A pandemia causada pelo novo coronavírus (SARS-COV-2) alterou a rotina de pacientes, profissionais e serviços de saúde em todo o mundo levando ao adiamento ou suspensão de muitos procedimentos cirúrgicos. Muitos serviços implementaram protocolos de triagem sistemática pré-operatória para SARS-COV-2. No entanto, segue incerta a eficácia da triagem sistemática de pacientes assintomáticos para SARS-COV-2 quando comparada com outras medidas de mitigação como o uso de máscaras e o distanciamento social apesar da aparente sensação de segurança conferida pela testagem pré-operatória de pacientes para SARS-COV-2. Sendo assim, descrevemos a experiência de dois anos de um hospital pediátrico (n=7.199) na triagem sistemática pré-operatória para SARS-COV-2 e comparamos a taxa de positividade mensal reportada pelo serviço em relação a taxa de positividade mensal regional do Estado de São Paulo.

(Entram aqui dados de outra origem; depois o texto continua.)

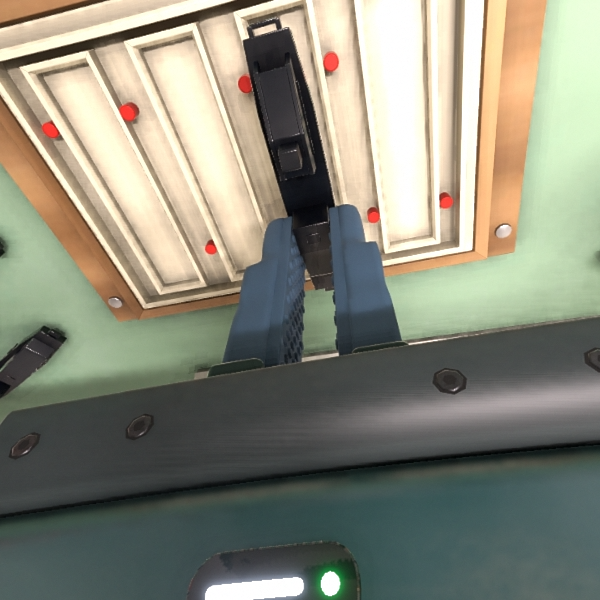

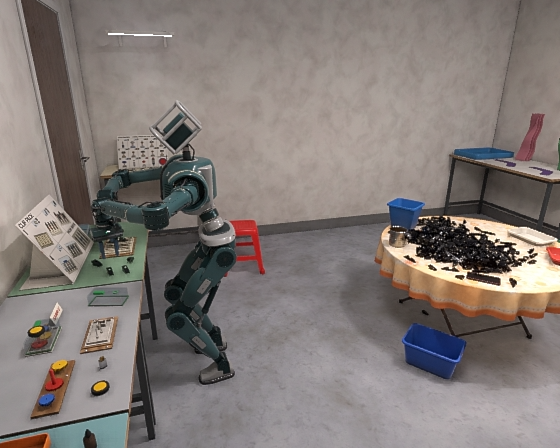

No período de Abril de 2020 a Fevereiro de 2022 houveram 187 (2,56%) RT-PCR positivos para COVID-19 dos quais 62.1% assintomáticos. Os sintomas mais comuns foram coriza (10,7%), febre (10%) e diarreia (8,7%). Dois pacientes faleceram em decorrência de sintomas relacionados a COVID-19. Mais estudos são necessários para determinar o impacto da testagem pré-operatória de RT-PCR para SARS-COV-2 em pacientes assintomáticos na mitigação da transmissão intra-hospitalar e na morbidade cirúrgica.

Palavras-chave:
Teste para COVID-19; Período Perioperatório; Anestesia; Cirurgia Geral

ABSTRACT

The novel coronavirus SARS-COV-2 (COVID-19) pandemic dramatically changed the workflow of healthcare professionals around the world. Surgical procedures were withheld and postponed in a scenario of fear and uncertainty. Despite numerous medical institutions having swiftly and widely implemented pre-operative screening protocols, cost-effective studies remain scarce specially when comparing to other mitigation measures such as the donning of masks and social distancing measures. The objective of our study is to report the monthly positivity rates of SARS-COV-2 infection in our service and compare our data with monthly positivity rates reported by the State Health Department. Between April, 2020, to February, 2022, 7,199 patients had the RT-PCR for SARS-COV-2 collected, with 187 (2.59%) testing positive for COVID-19. Most of them (62.1%) were asymptomatic. The most common symptoms were coryza (10.7%), fever (10%), and diarrhea (8.7%). Nonetheless, there were two deaths due to COVID-19 reported in our center. Further studies are necessary to elucidate the impact of pre-operative screening for SARS-COV-2 in asymptomatic patients.

Keywords:
COVID-19 Testing; Perioperative Period; Anesthesia; General Surgery

No início de 2020, os centros cirúrgicos tiveram sua rotina altamente impactada pela pandemia e, em um cenário de medo e incertezas, muitas cirurgias eletivas foram adiadas ou suspensas. Ainda em maio de 2020, estudos em pacientes submetidos à cirurgia na vigência de infecção por SARS-COV-2 já demonstravam aumento de 23,8% na mortalidade e 53,2% em complicações pulmonares11 Nepogodiev D, Bhangu A, Glasbey JC, Li E, Omar OM, Simoes JF, et al. Mortality and pulmonary complications in patients undergoing surgery with perioperative SARS-CoV-2 infection: an international cohort study. Lancet. 2020;396(10243):27-38. doi: 10.1016/S0140-6736(20)31182-X.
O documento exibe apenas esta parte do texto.